In Equation (\ref{eq:12.3}), \(f\) stands for the frequency, and plays the same role it did in the previous chapter: it tells us how often (that is, how many times per second) the corresponding part of the medium oscillates around its equilibrium position. The constant \(\xi_0\) is just the amplitude of the oscillation (what we used to call \(A\) in the previous chapter). The constant \(\lambda\), on the other hand, is sometimes known as the “spatial period,” or, most often, the *wavelength *of the wave: it tells you how far you have to travel along the \(x\) axis, from a given point \(x\), to find another one that is performing the same oscillation with the same amplitude and phase.

A couple of snapshots of a harmonic wave are shown in Figure \(\PageIndex{3}\). The figure shows the displacement \(\xi\), at two different times, and as a function of the coordinate \(x\) used to label the parts into which we have broken up the medium (as explained in the previous subsection). As such, the wave it represents could equally well be longitudinal or transverse. If it is transverse, like a wave on a string, then you can think of \(\xi\) as being essentially just \(y\), and then the displacement curve (the blue line) just gives you the shape of the string. If the wave is longitudinal, however, then it is a bit harder to visualize what is going on just from the plot of \(\xi (x, t)\). This is what I have tried to do with the density plots at the bottom of the figure.

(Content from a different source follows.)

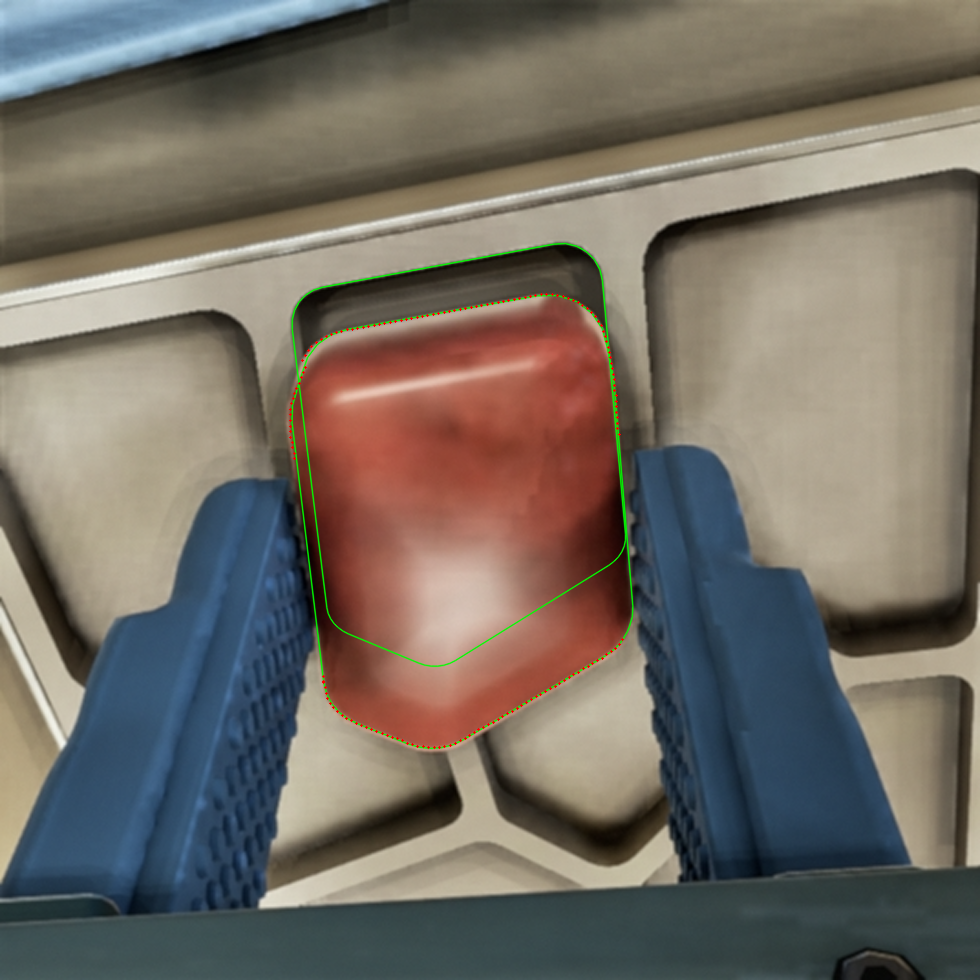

Imagine the wave is longitudinal, and consider the \(x = \pi\) point on the \(t\) = 0 curve (the first zero, not counting the origin). A particle of the medium immediately to the left of that point has a positive displacement, that is, it is pushed towards \(x = \pi\), whereas a slice on the right has a negative displacement—which means it is *also* pushed towards \(x = \pi\). We therefore expect the density of the medium to be highest around that point, whereas around \(x = 2\pi\) the opposite occurs: particles to the left are pushed to the left and those to the right are pushed to the right, resulting in a low-density region. The density plot labeled \(t\) = 0 attempts to show this using a grayscale where darker and lighter correspond to regions of higher and smaller density, respectively. At the later time \(t = \Delta t\) the high and low density regions have moved a distance \(c\Delta t\) to the right, as shown in the second density plot.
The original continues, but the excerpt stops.